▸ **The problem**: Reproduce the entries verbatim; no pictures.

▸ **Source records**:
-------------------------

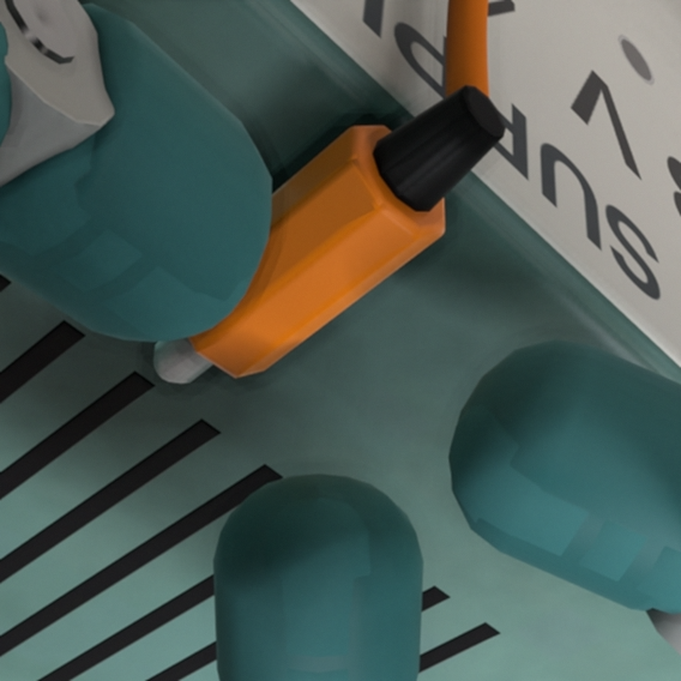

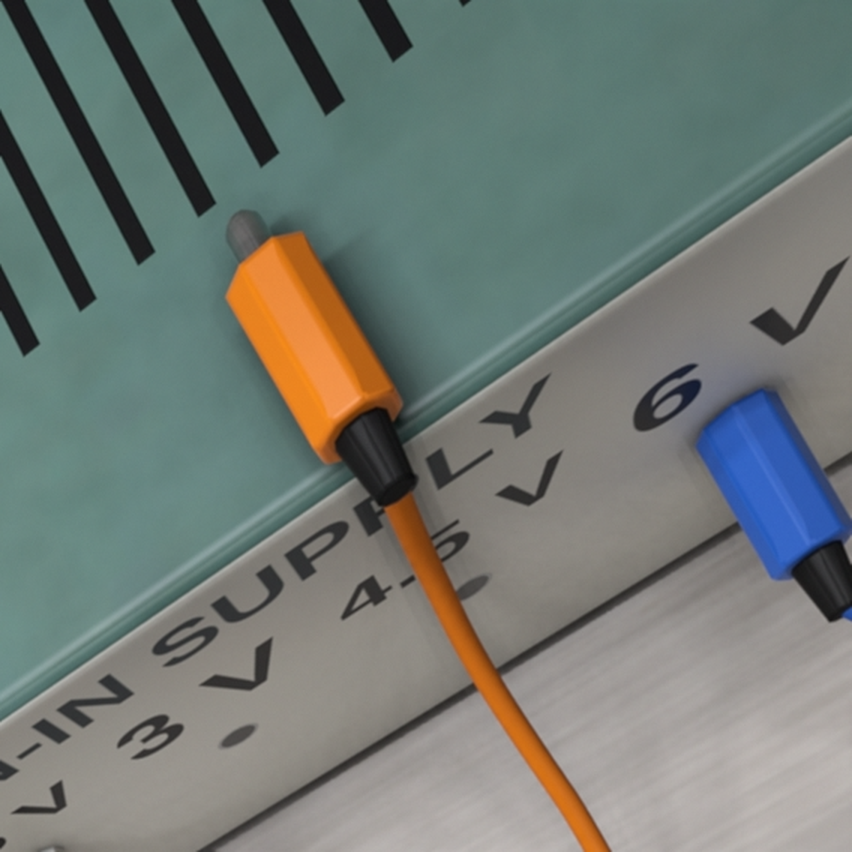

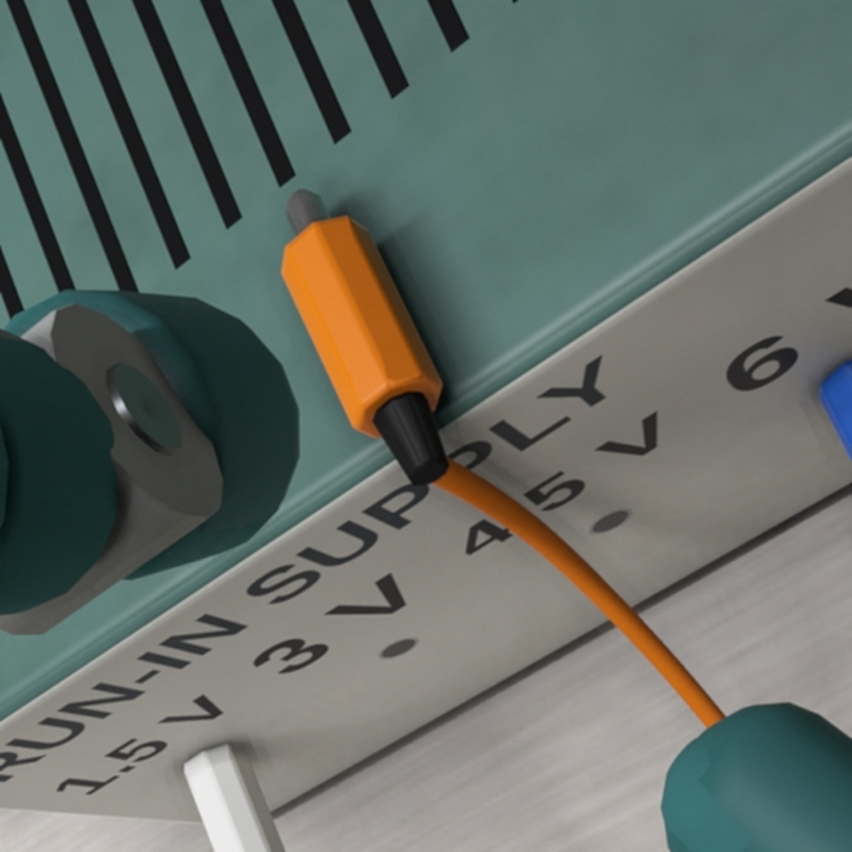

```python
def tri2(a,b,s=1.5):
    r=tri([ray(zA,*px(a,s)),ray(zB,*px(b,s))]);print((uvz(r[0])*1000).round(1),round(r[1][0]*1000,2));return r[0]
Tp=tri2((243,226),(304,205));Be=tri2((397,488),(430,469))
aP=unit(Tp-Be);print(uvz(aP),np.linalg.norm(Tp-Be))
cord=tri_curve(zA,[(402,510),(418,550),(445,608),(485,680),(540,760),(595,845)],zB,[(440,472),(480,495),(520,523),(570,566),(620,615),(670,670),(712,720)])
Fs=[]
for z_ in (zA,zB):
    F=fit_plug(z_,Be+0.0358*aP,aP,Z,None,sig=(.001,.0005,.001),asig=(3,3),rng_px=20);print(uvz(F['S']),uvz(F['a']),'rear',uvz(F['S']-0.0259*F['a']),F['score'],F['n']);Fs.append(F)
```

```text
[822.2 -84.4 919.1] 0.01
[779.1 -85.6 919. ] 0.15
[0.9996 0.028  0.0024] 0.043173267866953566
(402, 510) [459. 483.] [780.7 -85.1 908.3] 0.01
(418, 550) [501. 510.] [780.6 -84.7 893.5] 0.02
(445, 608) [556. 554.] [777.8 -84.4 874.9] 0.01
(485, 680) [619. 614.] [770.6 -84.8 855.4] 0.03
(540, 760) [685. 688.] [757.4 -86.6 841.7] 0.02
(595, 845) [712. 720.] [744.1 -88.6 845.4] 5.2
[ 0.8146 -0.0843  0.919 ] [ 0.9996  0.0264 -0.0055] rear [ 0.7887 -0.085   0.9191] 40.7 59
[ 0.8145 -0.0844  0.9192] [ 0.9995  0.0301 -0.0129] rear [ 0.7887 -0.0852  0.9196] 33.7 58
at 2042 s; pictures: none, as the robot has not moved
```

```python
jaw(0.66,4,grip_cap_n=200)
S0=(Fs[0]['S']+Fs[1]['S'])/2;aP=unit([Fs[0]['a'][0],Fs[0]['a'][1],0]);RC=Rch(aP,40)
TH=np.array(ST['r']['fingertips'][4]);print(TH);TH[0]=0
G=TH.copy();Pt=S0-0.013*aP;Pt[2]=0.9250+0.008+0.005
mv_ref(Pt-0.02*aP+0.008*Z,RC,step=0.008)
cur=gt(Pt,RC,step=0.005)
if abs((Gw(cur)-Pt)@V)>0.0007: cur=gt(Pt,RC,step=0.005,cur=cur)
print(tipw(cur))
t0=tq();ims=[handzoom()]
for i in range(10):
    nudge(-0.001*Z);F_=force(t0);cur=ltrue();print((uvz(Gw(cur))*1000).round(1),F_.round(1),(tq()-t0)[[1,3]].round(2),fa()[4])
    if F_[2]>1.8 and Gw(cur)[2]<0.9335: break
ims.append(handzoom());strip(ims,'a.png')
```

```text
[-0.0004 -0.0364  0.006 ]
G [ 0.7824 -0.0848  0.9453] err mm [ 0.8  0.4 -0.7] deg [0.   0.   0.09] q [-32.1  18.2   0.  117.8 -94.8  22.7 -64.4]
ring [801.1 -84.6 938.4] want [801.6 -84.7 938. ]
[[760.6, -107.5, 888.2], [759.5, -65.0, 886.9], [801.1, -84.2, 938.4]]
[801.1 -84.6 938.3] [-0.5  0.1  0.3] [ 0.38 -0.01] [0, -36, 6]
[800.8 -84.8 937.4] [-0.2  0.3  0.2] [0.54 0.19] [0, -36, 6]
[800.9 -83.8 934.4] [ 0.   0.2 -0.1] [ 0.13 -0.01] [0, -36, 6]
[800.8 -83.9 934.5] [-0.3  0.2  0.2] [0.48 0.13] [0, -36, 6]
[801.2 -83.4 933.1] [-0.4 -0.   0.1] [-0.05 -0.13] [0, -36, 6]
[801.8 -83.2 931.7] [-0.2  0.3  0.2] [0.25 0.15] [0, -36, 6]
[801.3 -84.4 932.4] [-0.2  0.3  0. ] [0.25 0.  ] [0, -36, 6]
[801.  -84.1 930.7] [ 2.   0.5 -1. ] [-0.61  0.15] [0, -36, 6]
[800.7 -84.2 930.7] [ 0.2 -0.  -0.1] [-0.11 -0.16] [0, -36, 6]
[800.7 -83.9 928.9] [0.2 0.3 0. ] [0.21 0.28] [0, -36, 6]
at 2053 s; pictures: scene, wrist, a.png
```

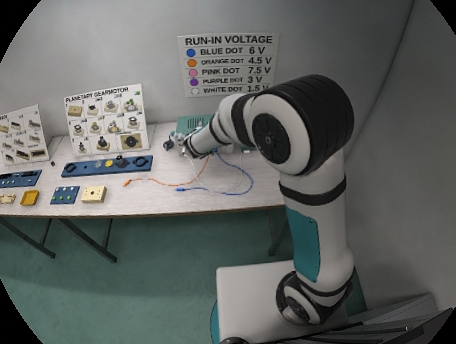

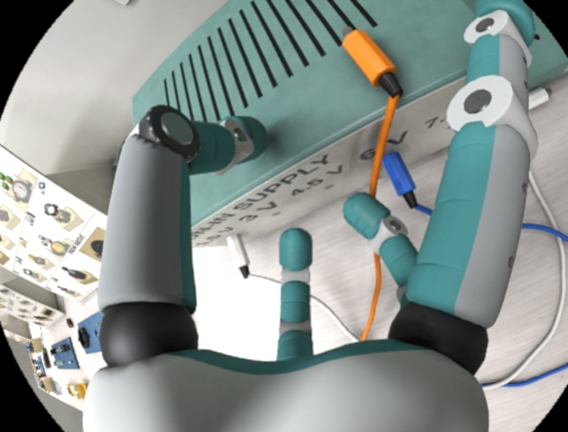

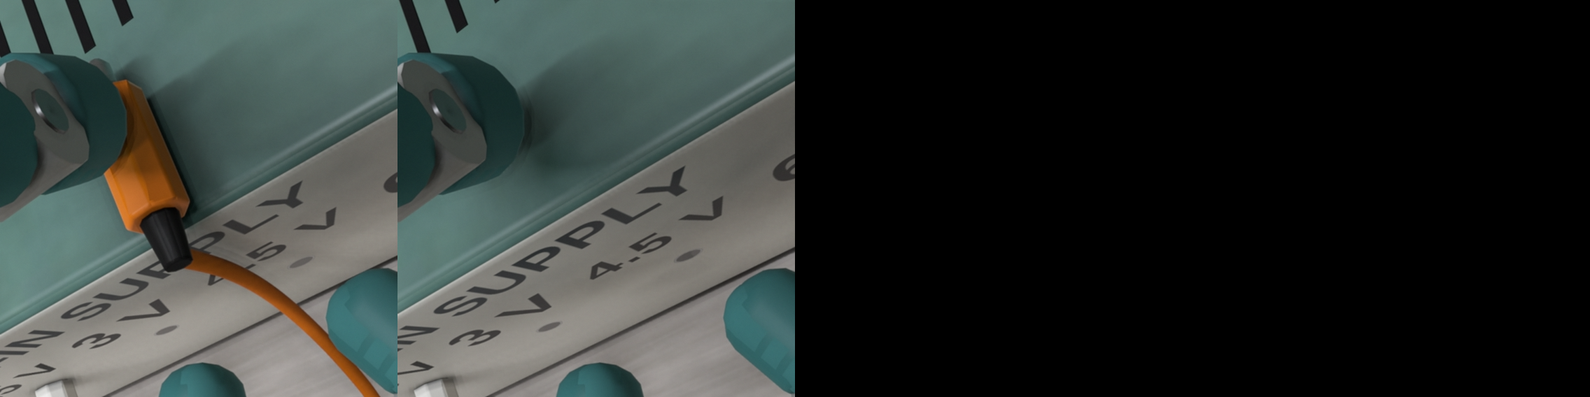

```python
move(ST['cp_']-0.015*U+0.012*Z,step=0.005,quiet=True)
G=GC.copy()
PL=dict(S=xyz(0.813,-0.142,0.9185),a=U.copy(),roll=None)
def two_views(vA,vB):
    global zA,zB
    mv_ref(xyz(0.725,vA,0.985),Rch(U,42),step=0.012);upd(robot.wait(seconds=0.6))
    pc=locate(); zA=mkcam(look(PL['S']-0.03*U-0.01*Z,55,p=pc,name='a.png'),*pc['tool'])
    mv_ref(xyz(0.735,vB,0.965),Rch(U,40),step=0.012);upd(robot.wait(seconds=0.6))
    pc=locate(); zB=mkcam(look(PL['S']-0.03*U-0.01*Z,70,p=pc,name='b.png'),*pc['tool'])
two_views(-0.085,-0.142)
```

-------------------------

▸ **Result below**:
```python
def tri2(a,b,s=1.5):
    r=tri([ray(zA,*px(a,s)),ray(zB,*px(b,s))]);print((uvz(r[0])*1000).round(1),round(r[1][0]*1000,2));return r[0]
Tp=tri2((243,226),(304,205));Be=tri2((397,488),(430,469))
aP=unit(Tp-Be);print(uvz(aP),np.linalg.norm(Tp-Be))
cord=tri_curve(zA,[(402,510),(418,550),(445,608),(485,680),(540,760),(595,845)],zB,[(440,472),(480,495),(520,523),(570,566),(620,615),(670,670),(712,720)])
Fs=[]
for z_ in (zA,zB):
    F=fit_plug(z_,Be+0.0358*aP,aP,Z,None,sig=(.001,.0005,.001),asig=(3,3),rng_px=20);print(uvz(F['S']),uvz(F['a']),'rear',uvz(F['S']-0.0259*F['a']),F['score'],F['n']);Fs.append(F)
```

```text
[822.2 -84.4 919.1] 0.01
[779.1 -85.6 919. ] 0.15
[0.9996 0.028  0.0024] 0.043173267866953566
(402, 510) [459. 483.] [780.7 -85.1 908.3] 0.01
(418, 550) [501. 510.] [780.6 -84.7 893.5] 0.02
(445, 608) [556. 554.] [777.8 -84.4 874.9] 0.01
(485, 680) [619. 614.] [770.6 -84.8 855.4] 0.03
(540, 760) [685. 688.] [757.4 -86.6 841.7] 0.02
(595, 845) [712. 720.] [744.1 -88.6 845.4] 5.2
[ 0.8146 -0.0843  0.919 ] [ 0.9996  0.0264 -0.0055] rear [ 0.7887 -0.085   0.9191] 40.7 59
[ 0.8145 -0.0844  0.9192] [ 0.9995  0.0301 -0.0129] rear [ 0.7887 -0.0852  0.9196] 33.7 58
at 2042 s; pictures: none, as the robot has not moved
```

```python
jaw(0.66,4,grip_cap_n=200)
S0=(Fs[0]['S']+Fs[1]['S'])/2;aP=unit([Fs[0]['a'][0],Fs[0]['a'][1],0]);RC=Rch(aP,40)
TH=np.array(ST['r']['fingertips'][4]);print(TH);TH[0]=0
G=TH.copy();Pt=S0-0.013*aP;Pt[2]=0.9250+0.008+0.005
mv_ref(Pt-0.02*aP+0.008*Z,RC,step=0.008)
cur=gt(Pt,RC,step=0.005)
if abs((Gw(cur)-Pt)@V)>0.0007: cur=gt(Pt,RC,step=0.005,cur=cur)
print(tipw(cur))
t0=tq();ims=[handzoom()]
for i in range(10):
    nudge(-0.001*Z);F_=force(t0);cur=ltrue();print((uvz(Gw(cur))*1000).round(1),F_.round(1),(tq()-t0)[[1,3]].round(2),fa()[4])
    if F_[2]>1.8 and Gw(cur)[2]<0.9335: break
ims.append(handzoom());strip(ims,'a.png')
```

```text
[-0.0004 -0.0364  0.006 ]
G [ 0.7824 -0.0848  0.9453] err mm [ 0.8  0.4 -0.7] deg [0.   0.   0.09] q [-32.1  18.2   0.  117.8 -94.8  22.7 -64.4]
ring [801.1 -84.6 938.4] want [801.6 -84.7 938. ]
[[760.6, -107.5, 888.2], [759.5, -65.0, 886.9], [801.1, -84.2, 938.4]]
[801.1 -84.6 938.3] [-0.5  0.1  0.3] [ 0.38 -0.01] [0, -36, 6]
[800.8 -84.8 937.4] [-0.2  0.3  0.2] [0.54 0.19] [0, -36, 6]
[800.9 -83.8 934.4] [ 0.   0.2 -0.1] [ 0.13 -0.01] [0, -36, 6]
[800.8 -83.9 934.5] [-0.3  0.2  0.2] [0.48 0.13] [0, -36, 6]
[801.2 -83.4 933.1] [-0.4 -0.   0.1] [-0.05 -0.13] [0, -36, 6]
[801.8 -83.2 931.7] [-0.2  0.3  0.2] [0.25 0.15] [0, -36, 6]
[801.3 -84.4 932.4] [-0.2  0.3  0. ] [0.25 0.  ] [0, -36, 6]
[801.  -84.1 930.7] [ 2.   0.5 -1. ] [-0.61  0.15] [0, -36, 6]
[800.7 -84.2 930.7] [ 0.2 -0.  -0.1] [-0.11 -0.16] [0, -36, 6]
[800.7 -83.9 928.9] [0.2 0.3 0. ] [0.21 0.28] [0, -36, 6]
at 2053 s; pictures: scene, wrist, a.png
```




```python
move(ST['cp_']-0.015*U+0.012*Z,step=0.005,quiet=True)
G=GC.copy()
PL=dict(S=xyz(0.813,-0.142,0.9185),a=U.copy(),roll=None)
def two_views(vA,vB):
    global zA,zB
    mv_ref(xyz(0.725,vA,0.985),Rch(U,42),step=0.012);upd(robot.wait(seconds=0.6))
    pc=locate(); zA=mkcam(look(PL['S']-0.03*U-0.01*Z,55,p=pc,name='a.png'),*pc['tool'])
    mv_ref(xyz(0.735,vB,0.965),Rch(U,40),step=0.012);upd(robot.wait(seconds=0.6))
    pc=locate(); zB=mkcam(look(PL['S']-0.03*U-0.01*Z,70,p=pc,name='b.png'),*pc['tool'])
two_views(-0.085,-0.142)
```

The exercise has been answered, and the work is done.